Mais uma escorregada do Professor Oreiro?
Economia

Mais uma escorregada do Professor Oreiro?


Em seus comentários ao artigo do Pedro Ferreira e Renato Fragelli da EPGE no Valor Econômico, o professor Oreiro cometeu uma pequea atrocidade em seu blog que merece ser comentada aqui.

Nas palavras dele:

"... um aumento da taxa de poupança – sem mudanças no modus operandi da política cambial, irá apenas aumentar o tamanho do desalinhamento cambial ao desvalorizar a taxa real de câmbio de equilíbrio, sem ter um efeito perceptível sobre a taxa real de câmbio de mercado."


Vamos por partes. Primeiro, a afirmação que um aumento da taxa de poupança teria o efeito na taxa de câmbio no curto prazo (o que ele chama de 'taxa de mercado') é um resultado bem conhecido, mas vou apresentar aqui. Um aumento na taxa de poupança brasileira muda a composição da demanda global e tem como efeito imediato uma redução relativa na demanda por nossos bens não comercializáveis. Portanto, no curto prazo enquanto não há mudança na capacidade produtiva da economia, o aumento na taxa de poupança tem o efeito de engendrar uma queda no preço relativo dos nossos bens não comercializáveis, isto e, uma depreciação real do câmbio (aumento da competitividade de nossas exportações). O professor argumenta que o efeito não seria perceptível, o que é uma questão empírica na qual eu discordo mas, até aqui, podemos concordar em discordar.

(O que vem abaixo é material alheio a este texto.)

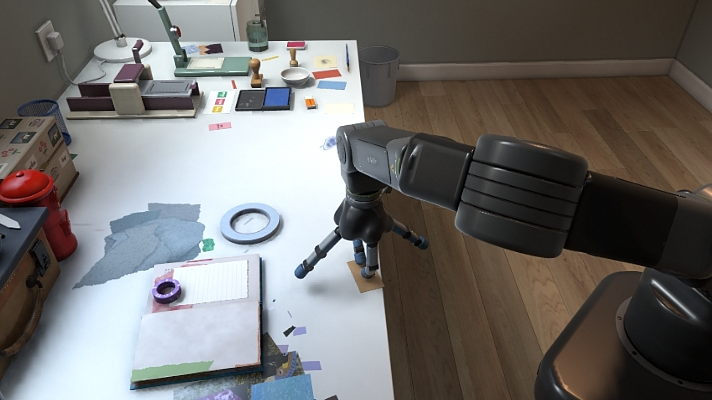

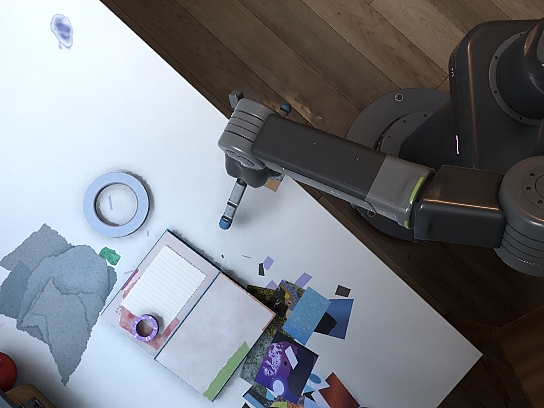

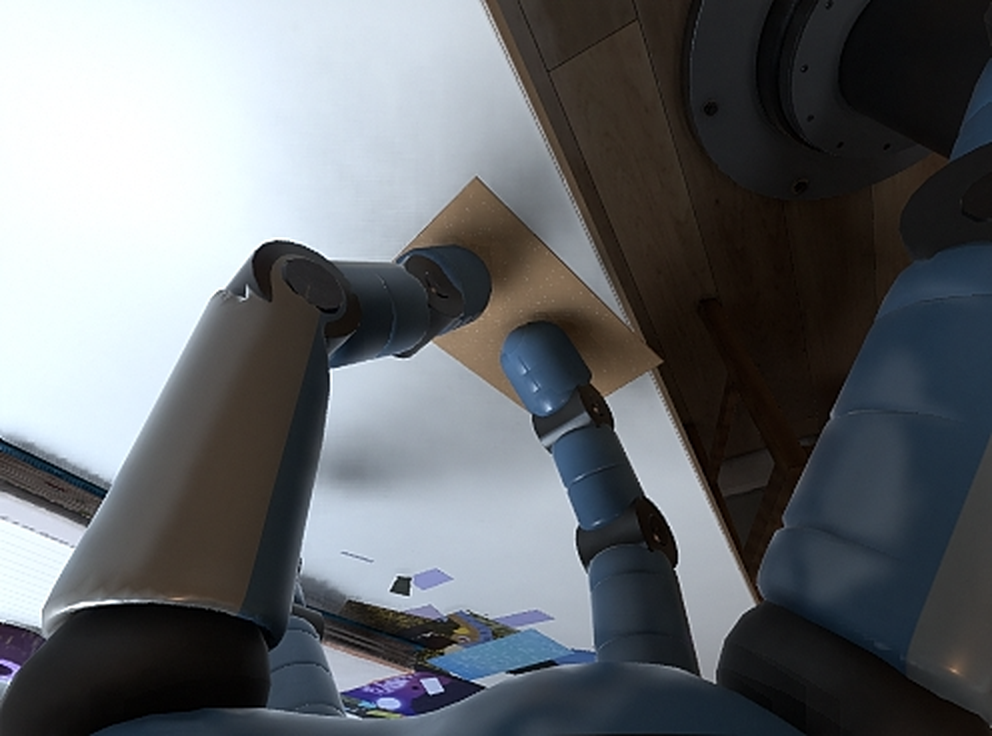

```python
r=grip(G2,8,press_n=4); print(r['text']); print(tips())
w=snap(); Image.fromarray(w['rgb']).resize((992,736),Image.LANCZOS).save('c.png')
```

Mas na segunda parte está a batatalhada. Vejamos... Segundo o professor, um aumento da taxa de poupança depreciaria a taxa de câmbio de equilíbrio. Isto é falso, o efeito de um aumento da taxa de poupança sobre a taxa real de câmbio no longo prazo é exatamente o oposto do que o professor propõe, e vou demonstrar.

Para entender o mecanismo econômico, precisamos explorar a conexão entre o curto e o longo prazo no equilíbrio externo: a dinâmica da acumulação de ativos. Um aumento duradouro da taxa de poupança que não seja acompanhado de um aumento da mesma magnitude na taxa de investimento tem como consequência uma melhora cumulativa na posição externa líquida do país (isto é, nossa dívida vai diminuir ou vamos acumular mais ativos externos, por exemplo, reservas internacionais ou investimento de portfólio ou direto no exterior).

A acumulação de ativos externos líquidos naturalmente tem o efeito - não ambíguo - de melhorar o balanço da conta de renda no balanço de pagamentos tanto durante a transição como no longo prazo. Com uma renda de ativos externos maior (ou serviço de dívida menor), temos uma expansão de nossas possibilidades de consumo de bens comercializáveis, isto é, podemos ter um balanço comercial menor, e portanto o mecanismo de preços implica um câmbio mais apreciado no longo prazo.

Em resumo, se o câmbio está desalinhado hoje - e muito bem pode estar! - políticas públicas que aumentam a taxa de poupança, ao contrário do que diz o professor, reduzem esse desalinhamento por dois efeitos: no curto prazo, depreciam o câmbio real, e no longo prazo, apreciam-no.

Pergunto-me agora qual vai ser a desculpa do professor: vai me acusar de ser anônimo? Vai alegar ser café-com-leite ("apenas um simples post de blog, escrito em apenas 2 horas, por alguém que não é especialista...")? E agora, sagaz professor?

P.S. Uma pergunta que não se cala: será que o ilustre Professor Gala da EESP estava sendo sincero quando disse que concordava "couldn’t agree more!!!" nos comentários do blog do Oreiro ou será que ele reconheceu a falha do raciocínio econômico do colega e estava sendo sarcástico? O que vocês acham?

P.S.2 Essa não foi a única e nem a pior bobagem que o professor proferiu em seu post, aposto que os leitores mais atentos deste blog podem identificar outras!